Come nei migliori matrimoni d’interesse, chi porta in dote le risorse più importanti comanda, ed è esattamente ciò che sta avvenendo nella fusione tra FCA e PSA.
PSA si è presentata con 15 anni di lavoro di ricerca e sviluppo sulle motorizzazioni elettriche alle spalle e ben quattro vetture nella top ten delle auto elettriche più vendute al mondo, e per questo ha dettato le sue regole a FCA.
Il gruppo francese ha chiesto e ottenuto di mettere un suo uomo al comando della nuova società e la maggioranza al consiglio di amministrazione (6 componenti a 5) mentre all’azienda italiana andrà la presidenza, che in termini decisionali vale più o meno quanto il due a briscola.
L’enorme ritardo sulle motorizzazioni elettriche da parte di FCA rispetto a quasi tutte le altre case costruttrici aveva creato un gap incolmabile nel mercato dell’auto "ecosostenibile", ed è questo ritardo che ha spinto l’azienda italo-americana a cercare forsennatamente un partner che potesse venirle in soccorso.
FCA ci aveva provato con altri gruppi, l’ultimo in ordine di tempo Renault, senza successo.
Dopo tanto girovagare, finalmente sembra essere riuscita a trovare un alleato, ma a che prezzo? E soprattutto chi ne pagherà le conseguenze?
In una lettera congiunta PSA ed FCA ribadiscono la volontà di tenere aperti tutti i siti di produzione, che non significa assolutamente piena occupazione, nella stessa lettera, all’ultimo punto, scrivono che non possono garantire gli impegni presi nei punti precedenti, come dire ” qui lo dico e qui lo nego”, se queste sono le premesse iniziamo malissimo.
Quando due grandi aziende si fondono, la prima cosa che si fa per “ottimizzare” le risorse è tagliare i doppioni, ed è esattamente ciò che PSA e FCA faranno; quando si parla di case automobilistiche i doppioni sono interi stabilimenti.
Considerando che FCA in questi anni ha portato gli stabilimenti italiani in uno stato di crisi strutturale mentre quelli PSA sono produttivi, è chiaro che i primi a pagare il prezzo di questa “ottimizzazione” di risorse saranno i lavoratori italiani.
USB denuncia il comportamento di FCA, che prima di allearsi ha pensato bene di approvare con gli azionisti un dividendo di circa 5 miliardi, di cui 1,7 alla famiglia Agnelli, pensando “bene” di spartirsi il malloppo prima di doverlo dividere con i nuovi alleati.

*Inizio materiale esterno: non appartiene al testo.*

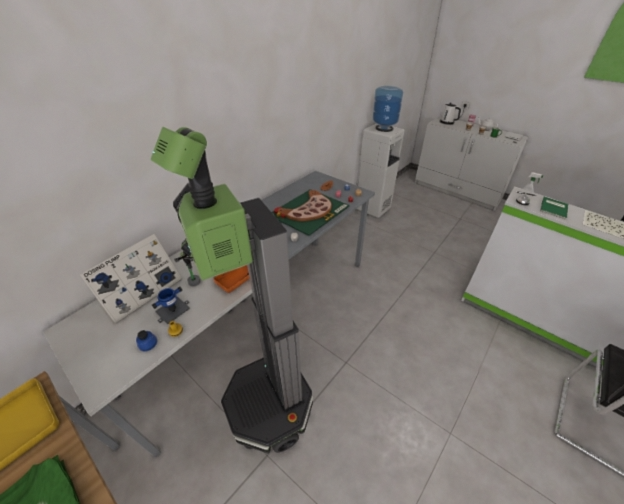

USB prende atto delle differenti prese di posizione dei governi interessati, se dalla parte francese le massime istituzioni sono parte attiva e decisionale nel settore auto, e quindi in questa alleanza, da quella italiana c’è la solita incondizionata fiducia nei padroni, in questo caso FCA, e distanza dalle preoccupazioni dei lavoratori.
Governi italiani che, a differenza di quelli francesi, nella lunga storia dell’auto hanno sempre e soltanto assecondato le sciagurate strategie del padrone, arrivando a finanziare interi impianti produttivi, ammortizzatori sociali per tempi infiniti e rottamazioni su rottamazioni, senza mai chiederne il conto, lasciando i lavoratori FCA in condizioni di sfruttamento lavorativo ed economico inaccettabili, governi che nemmeno di fronte ai morti in fabbrica e ai suicidi per disperazione si sono messi dalla parte degli sfruttati.